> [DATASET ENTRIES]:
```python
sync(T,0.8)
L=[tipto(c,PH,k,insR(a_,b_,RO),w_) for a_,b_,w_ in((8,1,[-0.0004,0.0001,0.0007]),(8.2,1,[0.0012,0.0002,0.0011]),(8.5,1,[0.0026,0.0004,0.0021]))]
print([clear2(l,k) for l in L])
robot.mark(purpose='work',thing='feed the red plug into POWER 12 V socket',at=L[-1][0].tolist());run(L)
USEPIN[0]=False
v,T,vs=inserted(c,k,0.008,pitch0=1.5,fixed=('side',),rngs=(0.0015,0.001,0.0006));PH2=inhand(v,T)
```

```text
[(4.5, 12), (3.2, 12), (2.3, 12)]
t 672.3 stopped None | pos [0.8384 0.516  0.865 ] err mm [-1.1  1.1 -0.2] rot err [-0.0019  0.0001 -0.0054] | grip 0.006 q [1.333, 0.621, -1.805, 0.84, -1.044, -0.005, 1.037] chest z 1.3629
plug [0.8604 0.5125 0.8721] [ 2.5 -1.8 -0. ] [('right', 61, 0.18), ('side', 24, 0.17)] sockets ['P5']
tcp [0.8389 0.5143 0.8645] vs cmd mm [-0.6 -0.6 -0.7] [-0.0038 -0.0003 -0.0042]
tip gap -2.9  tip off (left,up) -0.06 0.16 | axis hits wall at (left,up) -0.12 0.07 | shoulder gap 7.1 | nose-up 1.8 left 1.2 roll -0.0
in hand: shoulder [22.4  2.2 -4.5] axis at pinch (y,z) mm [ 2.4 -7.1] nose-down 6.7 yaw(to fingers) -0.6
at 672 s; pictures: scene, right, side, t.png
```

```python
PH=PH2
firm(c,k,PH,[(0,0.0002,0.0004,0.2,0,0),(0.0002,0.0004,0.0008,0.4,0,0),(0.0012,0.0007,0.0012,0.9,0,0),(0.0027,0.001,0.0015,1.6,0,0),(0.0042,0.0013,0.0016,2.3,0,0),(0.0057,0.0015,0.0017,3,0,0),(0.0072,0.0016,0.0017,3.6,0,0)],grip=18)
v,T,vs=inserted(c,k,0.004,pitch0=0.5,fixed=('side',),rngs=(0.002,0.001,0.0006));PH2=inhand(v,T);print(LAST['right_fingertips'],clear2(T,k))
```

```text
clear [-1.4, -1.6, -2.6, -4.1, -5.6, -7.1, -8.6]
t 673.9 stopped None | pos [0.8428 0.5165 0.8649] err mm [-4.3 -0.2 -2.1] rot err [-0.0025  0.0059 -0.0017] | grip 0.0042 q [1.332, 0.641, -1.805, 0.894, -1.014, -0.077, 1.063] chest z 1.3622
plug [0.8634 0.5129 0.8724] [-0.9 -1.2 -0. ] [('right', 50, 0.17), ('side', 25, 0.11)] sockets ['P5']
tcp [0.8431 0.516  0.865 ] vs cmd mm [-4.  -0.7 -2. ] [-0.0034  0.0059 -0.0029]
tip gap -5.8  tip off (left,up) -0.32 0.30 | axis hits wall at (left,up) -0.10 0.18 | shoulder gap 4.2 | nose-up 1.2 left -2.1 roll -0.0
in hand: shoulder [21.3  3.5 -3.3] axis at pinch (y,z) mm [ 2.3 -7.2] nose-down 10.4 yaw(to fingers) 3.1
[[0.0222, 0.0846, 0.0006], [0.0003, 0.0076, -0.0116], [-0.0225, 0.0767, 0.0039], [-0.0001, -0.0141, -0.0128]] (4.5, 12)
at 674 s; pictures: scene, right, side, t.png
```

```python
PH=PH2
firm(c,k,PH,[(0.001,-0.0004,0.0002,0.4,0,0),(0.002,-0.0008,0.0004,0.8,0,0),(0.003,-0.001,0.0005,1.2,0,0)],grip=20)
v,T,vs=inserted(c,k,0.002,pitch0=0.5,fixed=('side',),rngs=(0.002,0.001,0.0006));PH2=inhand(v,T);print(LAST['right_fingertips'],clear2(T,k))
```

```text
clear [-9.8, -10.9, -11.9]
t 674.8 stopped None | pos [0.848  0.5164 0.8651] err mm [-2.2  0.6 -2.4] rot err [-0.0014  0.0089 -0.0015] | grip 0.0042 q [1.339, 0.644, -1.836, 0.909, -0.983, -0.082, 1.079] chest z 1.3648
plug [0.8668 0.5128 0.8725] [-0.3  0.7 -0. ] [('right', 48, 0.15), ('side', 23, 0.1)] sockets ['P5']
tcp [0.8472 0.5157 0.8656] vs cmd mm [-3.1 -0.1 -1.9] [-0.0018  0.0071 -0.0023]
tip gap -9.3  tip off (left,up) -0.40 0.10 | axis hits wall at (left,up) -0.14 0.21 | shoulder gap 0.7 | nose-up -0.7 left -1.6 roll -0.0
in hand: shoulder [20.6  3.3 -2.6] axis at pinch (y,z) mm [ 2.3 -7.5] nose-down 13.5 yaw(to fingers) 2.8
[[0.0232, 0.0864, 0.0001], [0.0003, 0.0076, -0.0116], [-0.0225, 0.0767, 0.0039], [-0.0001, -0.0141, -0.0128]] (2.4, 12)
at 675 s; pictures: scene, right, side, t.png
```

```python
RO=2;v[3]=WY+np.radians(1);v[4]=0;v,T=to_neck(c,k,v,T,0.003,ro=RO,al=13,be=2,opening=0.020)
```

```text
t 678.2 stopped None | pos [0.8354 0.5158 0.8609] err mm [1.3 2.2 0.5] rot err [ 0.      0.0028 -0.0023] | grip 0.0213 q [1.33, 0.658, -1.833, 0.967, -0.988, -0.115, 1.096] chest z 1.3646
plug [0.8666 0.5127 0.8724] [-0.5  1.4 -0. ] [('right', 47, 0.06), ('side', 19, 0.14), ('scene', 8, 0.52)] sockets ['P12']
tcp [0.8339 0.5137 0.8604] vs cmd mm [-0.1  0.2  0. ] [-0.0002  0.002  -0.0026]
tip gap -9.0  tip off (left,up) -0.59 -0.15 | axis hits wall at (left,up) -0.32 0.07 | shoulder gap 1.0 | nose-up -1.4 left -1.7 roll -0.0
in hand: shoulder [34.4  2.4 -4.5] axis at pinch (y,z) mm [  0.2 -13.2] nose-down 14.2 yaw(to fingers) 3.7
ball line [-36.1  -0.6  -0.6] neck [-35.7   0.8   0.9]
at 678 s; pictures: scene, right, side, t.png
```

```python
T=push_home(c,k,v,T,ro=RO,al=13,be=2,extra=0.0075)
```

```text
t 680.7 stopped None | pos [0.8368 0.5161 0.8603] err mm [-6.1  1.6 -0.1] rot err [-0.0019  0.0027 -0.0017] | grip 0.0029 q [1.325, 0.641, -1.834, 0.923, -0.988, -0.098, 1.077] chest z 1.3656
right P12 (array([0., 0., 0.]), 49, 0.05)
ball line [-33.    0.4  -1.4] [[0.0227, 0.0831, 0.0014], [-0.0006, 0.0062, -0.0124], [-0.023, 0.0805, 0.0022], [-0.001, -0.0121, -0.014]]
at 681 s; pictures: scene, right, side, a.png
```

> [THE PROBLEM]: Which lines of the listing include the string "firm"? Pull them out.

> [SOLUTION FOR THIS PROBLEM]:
firm(c,k,PH,[(0,0.0002,0.0004,0.2,0,0),(0.0002,0.0004,0.0008,0.4,0,0),(0.0012,0.0007,0.0012,0.9,0,0),(0.0027,0.001,0.0015,1.6,0,0),(0.0042,0.0013,0.0016,2.3,0,0),(0.0057,0.0015,0.0017,3,0,0),(0.0072,0.0016,0.0017,3.6,0,0)],grip=18)
firm(c,k,PH,[(0.001,-0.0004,0.0002,0.4,0,0),(0.002,-0.0008,0.0004,0.8,0,0),(0.003,-0.001,0.0005,1.2,0,0)],grip=20)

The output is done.